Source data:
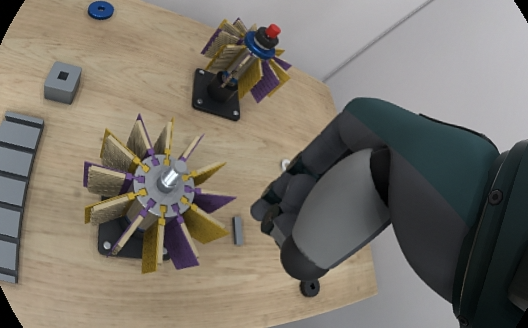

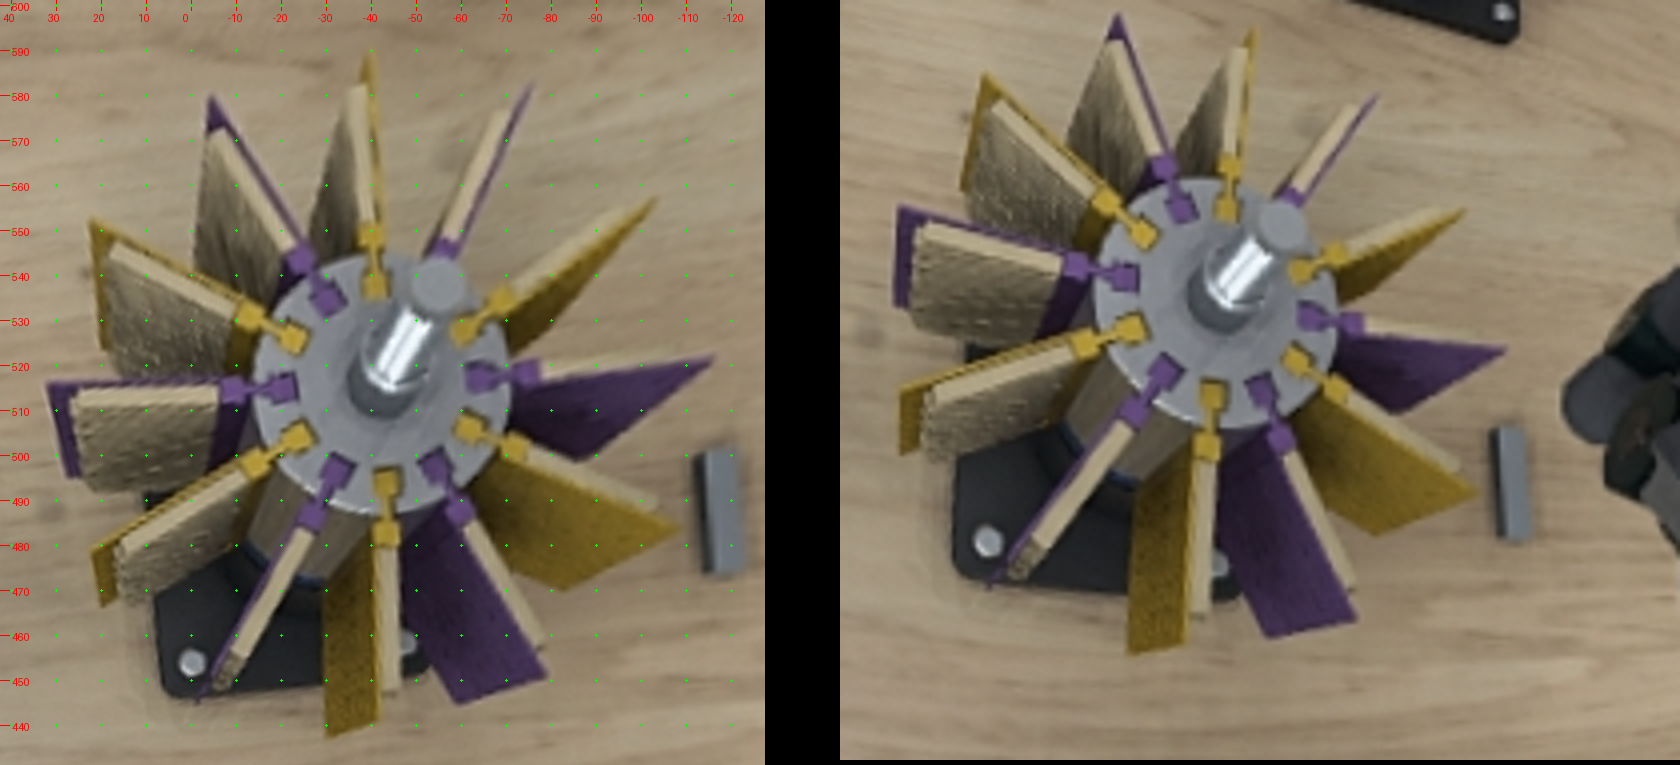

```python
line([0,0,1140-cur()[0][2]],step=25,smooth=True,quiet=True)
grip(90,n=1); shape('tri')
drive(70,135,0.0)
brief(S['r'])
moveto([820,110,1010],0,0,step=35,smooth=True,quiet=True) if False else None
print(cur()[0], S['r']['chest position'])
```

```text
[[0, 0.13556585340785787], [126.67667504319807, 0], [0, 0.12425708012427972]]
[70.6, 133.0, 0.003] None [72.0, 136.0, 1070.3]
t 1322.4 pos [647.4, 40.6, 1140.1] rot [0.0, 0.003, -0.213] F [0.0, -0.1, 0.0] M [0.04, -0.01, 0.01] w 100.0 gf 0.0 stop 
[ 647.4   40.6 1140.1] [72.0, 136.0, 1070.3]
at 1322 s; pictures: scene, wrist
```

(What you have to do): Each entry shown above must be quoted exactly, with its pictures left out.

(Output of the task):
```python
line([0,0,1140-cur()[0][2]],step=25,smooth=True,quiet=True)
grip(90,n=1); shape('tri')
drive(70,135,0.0)
brief(S['r'])
moveto([820,110,1010],0,0,step=35,smooth=True,quiet=True) if False else None
print(cur()[0], S['r']['chest position'])
```

```text
[[0, 0.13556585340785787], [126.67667504319807, 0], [0, 0.12425708012427972]]
[70.6, 133.0, 0.003] None [72.0, 136.0, 1070.3]
t 1322.4 pos [647.4, 40.6, 1140.1] rot [0.0, 0.003, -0.213] F [0.0, -0.1, 0.0] M [0.04, -0.01, 0.01] w 100.0 gf 0.0 stop 
[ 647.4   40.6 1140.1] [72.0, 136.0, 1070.3]
at 1322 s; pictures: scene, wrist
```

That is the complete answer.